Wenn ein Erblasser eine Wohnung an sein Kind vererbt, die er bislang selbst bewohnte, fällt für die Wohnung keine Erbschaftssteuer an – sofern das Kind die Wohnung „unverzüglich” nach dem Erbfall für mindestens 10 Jahre selbst bewohnt.

Im Fall vor dem Münchner Finanzgericht hatte eine Frau als Alleinerbin eine Wohnung ihrer Mutter geerbt. Die Verblichene hatte diese Wohnung lange selbst genutzt, war jedoch einige Zeit vor ihrem Tod in eine Pflegeeinrichtung gezogen.
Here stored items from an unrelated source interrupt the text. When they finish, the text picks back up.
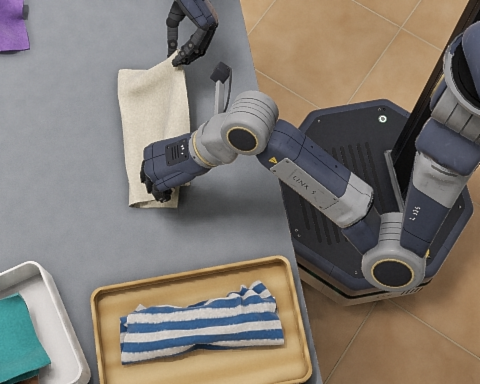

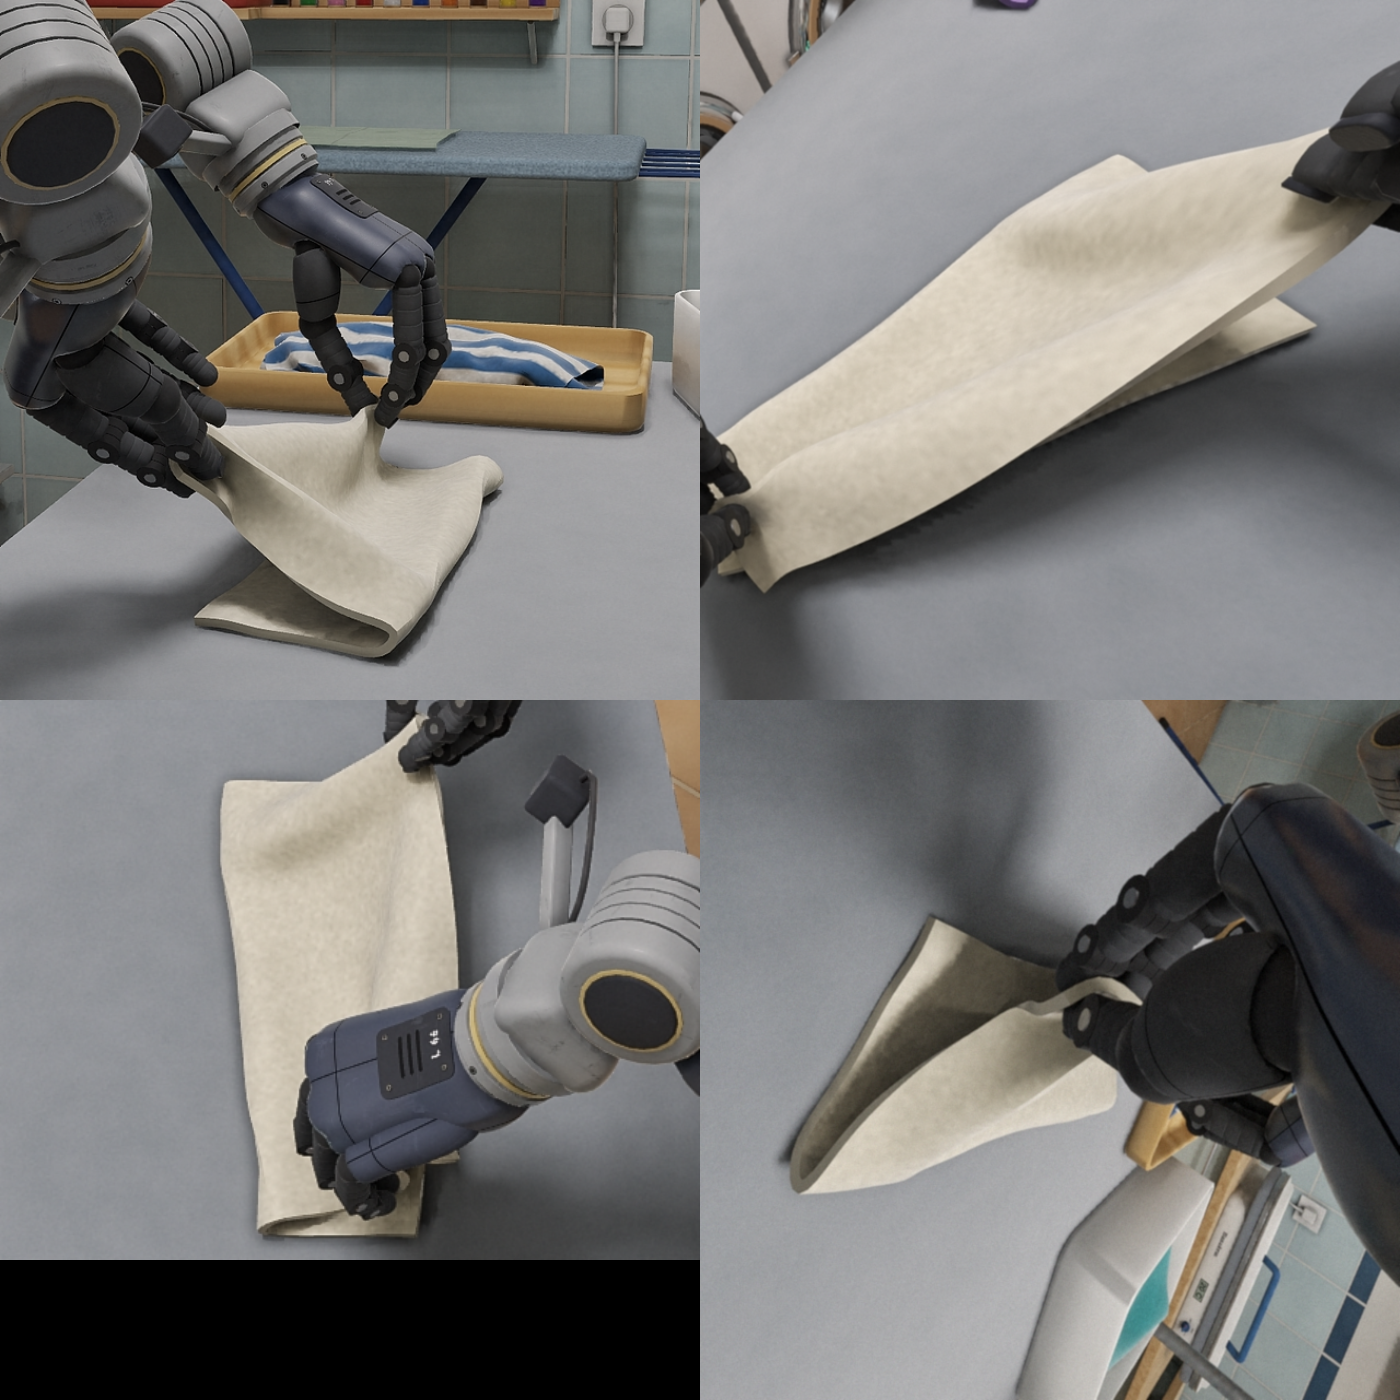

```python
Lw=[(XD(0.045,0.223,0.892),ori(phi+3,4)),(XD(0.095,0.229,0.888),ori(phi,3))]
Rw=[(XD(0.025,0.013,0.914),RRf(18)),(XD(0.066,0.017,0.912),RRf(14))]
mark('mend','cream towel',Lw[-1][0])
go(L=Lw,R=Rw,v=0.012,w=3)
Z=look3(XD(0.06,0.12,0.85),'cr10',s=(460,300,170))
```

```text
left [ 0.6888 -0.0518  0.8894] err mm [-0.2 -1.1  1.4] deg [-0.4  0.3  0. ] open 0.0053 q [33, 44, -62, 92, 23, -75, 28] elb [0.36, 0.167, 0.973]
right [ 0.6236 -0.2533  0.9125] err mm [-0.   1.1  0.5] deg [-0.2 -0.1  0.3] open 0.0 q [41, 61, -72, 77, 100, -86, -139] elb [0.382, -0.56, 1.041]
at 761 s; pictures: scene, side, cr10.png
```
Zur Finanzierung der Pflegekosten hatten Mutter und Tochter die Wohnung vermietet – der Vertrag war auf vier Jahre befristet. Da die Mutter vor Ablauf dieser Zeit verstarb, konnte die Tochter erst in die Wohnung einziehen, als das Mietverhältnis auslief. Aufgrund dieser Verzögerung wollte das Finanzamt die von der Tochter beantragte Erbschaftssteuerbefreiung für das Objekt nicht akzeptieren – zu Unrecht, wie das Finanzgericht entschied. Die Pflegebedürftigkeit der Mutter sahen die Richter als zwingenden Grund, weshalb die Verstorbene die Wohnung zuletzt nicht selbst nutzte und die Tochter aufgrund des noch laufenden Mietvertrages nicht „unverzüglich” einziehen konnte. Die Wohnung sei weiterhin als „Familienheim” zu interpretieren und deswegen erbschaftssteuerfrei. Dass die Tochter den Mietvertrag mit auf den Weg gebracht hatte, dürfe nicht zu ihren Lasten ausgelegt werden.